Yi Li is a CTML Postdoctoral Scholar in the Division of Biostatistics at UC Berkeley School of Public Health, mentored by Mark van der Laan. Yi's research interests span targeted learning, causal inference, and survival analysis, with a growing interest in agentic AI and AI for science.
Yi's dissertation, "Regularized Targeted Learning under Analytic Intractability," developed methods for stable estimation and reliable inference when the usual tools of targeted learning, such as a tractable efficient influence curve (the formula guiding the targeting step) or a variance formula, are unavailable. His dissertation introduced regularized TMLE (targeted maximum likelihood estimation) in models implied by the highly adaptive lasso, a flexible machine learning method; Targeted Deep Architectures, which embed TMLE inside a neural network; and a grouped V-fold jackknife, a resampling method for standard errors without a variance formula. These ideas were applied to survival data with two partially observed event times.
At CTML, Yi works within the Novo Nordisk–University of Copenhagen–UC Berkeley collaboration, developing and applying targeted learning methods for causal inference, together with the accompanying software, to observational and randomized studies led by Novo Nordisk and to Danish registries with complex longitudinal data.
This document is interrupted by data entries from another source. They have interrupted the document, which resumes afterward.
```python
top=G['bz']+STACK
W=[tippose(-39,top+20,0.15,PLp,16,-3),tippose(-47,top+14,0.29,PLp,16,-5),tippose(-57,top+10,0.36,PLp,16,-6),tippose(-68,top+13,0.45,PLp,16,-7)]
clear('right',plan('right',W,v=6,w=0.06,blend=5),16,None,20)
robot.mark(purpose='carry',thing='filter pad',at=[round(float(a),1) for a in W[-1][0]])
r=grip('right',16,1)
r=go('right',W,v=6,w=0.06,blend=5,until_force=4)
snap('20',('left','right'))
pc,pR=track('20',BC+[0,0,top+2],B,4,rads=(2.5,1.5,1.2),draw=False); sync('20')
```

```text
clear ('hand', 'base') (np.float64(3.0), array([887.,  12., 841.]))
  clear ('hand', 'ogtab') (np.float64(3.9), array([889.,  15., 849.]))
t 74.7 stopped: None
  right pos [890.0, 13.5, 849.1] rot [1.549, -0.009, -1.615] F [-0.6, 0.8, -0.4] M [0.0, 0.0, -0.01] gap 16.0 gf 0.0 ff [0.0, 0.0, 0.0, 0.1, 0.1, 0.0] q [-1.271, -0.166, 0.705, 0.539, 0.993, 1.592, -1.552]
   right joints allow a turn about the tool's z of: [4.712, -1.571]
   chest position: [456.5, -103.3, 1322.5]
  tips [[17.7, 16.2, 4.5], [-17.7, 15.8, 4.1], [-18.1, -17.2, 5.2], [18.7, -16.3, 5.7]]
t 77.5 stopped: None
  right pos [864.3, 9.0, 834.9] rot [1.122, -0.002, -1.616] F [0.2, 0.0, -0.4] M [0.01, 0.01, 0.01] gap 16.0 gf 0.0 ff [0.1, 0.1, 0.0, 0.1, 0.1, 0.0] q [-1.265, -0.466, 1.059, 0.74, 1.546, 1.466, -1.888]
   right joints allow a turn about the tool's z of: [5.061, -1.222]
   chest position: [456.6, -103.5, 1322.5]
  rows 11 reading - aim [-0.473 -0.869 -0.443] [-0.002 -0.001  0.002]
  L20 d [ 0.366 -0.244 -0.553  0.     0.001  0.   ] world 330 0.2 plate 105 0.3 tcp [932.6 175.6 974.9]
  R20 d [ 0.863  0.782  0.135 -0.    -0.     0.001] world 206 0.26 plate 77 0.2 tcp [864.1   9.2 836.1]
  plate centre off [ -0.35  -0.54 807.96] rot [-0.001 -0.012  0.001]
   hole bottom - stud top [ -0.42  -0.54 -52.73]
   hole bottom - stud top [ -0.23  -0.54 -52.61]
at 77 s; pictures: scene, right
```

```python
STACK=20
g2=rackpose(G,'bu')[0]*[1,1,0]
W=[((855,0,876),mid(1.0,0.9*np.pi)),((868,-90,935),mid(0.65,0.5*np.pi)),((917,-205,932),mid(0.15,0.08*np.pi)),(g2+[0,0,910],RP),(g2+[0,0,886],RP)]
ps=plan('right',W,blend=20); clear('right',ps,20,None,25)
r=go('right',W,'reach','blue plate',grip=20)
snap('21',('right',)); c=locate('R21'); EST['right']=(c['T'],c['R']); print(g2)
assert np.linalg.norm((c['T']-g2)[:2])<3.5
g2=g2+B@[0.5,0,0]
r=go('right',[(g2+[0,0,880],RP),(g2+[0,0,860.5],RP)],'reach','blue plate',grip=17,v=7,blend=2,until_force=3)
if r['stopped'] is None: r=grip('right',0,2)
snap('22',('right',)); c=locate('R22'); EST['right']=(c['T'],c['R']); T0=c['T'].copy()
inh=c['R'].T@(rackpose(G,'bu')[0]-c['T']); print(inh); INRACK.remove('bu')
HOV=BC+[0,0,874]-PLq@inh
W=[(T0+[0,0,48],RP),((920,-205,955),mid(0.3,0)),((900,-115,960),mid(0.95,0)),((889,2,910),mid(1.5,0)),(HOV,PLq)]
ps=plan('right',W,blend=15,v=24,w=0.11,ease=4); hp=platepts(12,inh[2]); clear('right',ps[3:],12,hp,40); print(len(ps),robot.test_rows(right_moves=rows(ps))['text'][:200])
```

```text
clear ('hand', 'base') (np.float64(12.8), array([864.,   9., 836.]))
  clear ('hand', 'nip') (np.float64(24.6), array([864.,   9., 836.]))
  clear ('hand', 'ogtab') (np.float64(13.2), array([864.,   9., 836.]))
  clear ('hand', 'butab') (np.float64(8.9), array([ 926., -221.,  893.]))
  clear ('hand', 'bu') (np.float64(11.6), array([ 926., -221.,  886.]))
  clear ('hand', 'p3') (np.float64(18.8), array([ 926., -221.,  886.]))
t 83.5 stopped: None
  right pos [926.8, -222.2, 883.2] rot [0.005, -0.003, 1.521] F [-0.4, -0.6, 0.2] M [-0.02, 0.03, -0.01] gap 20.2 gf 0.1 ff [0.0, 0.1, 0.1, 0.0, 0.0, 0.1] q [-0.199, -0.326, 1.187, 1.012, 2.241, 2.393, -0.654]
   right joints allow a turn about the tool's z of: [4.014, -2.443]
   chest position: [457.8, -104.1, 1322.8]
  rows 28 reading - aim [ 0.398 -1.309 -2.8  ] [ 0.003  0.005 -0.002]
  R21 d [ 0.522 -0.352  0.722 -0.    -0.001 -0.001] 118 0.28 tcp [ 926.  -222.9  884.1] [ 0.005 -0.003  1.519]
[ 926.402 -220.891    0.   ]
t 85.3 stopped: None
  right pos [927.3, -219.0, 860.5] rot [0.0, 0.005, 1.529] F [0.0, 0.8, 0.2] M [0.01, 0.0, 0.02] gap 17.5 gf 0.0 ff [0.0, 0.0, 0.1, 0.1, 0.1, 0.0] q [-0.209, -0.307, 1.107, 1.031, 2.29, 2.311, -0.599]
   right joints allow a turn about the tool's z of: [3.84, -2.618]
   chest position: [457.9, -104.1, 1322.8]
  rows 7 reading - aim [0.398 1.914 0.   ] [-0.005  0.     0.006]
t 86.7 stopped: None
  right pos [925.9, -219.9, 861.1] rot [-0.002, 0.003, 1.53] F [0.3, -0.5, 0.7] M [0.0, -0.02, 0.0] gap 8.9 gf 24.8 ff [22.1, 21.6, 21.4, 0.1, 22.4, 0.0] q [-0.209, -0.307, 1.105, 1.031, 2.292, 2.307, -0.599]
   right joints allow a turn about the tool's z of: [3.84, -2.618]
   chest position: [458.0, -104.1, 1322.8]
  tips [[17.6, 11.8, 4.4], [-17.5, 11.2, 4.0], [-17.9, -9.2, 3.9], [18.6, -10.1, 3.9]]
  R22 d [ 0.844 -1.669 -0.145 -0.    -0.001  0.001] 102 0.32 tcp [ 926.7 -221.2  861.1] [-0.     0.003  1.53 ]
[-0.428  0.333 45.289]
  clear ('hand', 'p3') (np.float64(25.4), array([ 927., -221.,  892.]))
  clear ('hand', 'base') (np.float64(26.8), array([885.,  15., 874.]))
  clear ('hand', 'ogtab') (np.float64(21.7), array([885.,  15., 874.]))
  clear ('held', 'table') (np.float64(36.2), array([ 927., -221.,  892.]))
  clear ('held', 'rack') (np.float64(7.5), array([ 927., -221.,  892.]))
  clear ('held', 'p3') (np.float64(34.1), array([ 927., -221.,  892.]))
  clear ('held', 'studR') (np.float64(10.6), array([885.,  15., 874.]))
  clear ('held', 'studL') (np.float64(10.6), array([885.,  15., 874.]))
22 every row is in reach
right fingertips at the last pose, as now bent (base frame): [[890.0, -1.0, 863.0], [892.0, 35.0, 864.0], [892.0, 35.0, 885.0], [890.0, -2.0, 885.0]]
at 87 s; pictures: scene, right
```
Beyond his dissertation, Yi co-developed Deep LTMLE, which pairs a transformer neural network with TMLE to estimate expected outcomes under treatment rules that adapt to a patient's evolving history over time, and contributed to density estimation with the highly adaptive lasso. Earlier, Yi worked with Maya Petersen on the Berkeley COVID-19 Safe Campus Initiative, contributing data analysis and dashboards and co-authoring several papers.
Yi earned his PhD in Biostatistics from UC Berkeley in 2026 and BS degrees in Mathematics (Honors) and Data Analytics, summa cum laude, from The Ohio State University in 2019.
Targeted Learning, Causal Inference, Survival Analysis, Agentic AI and AI for Science.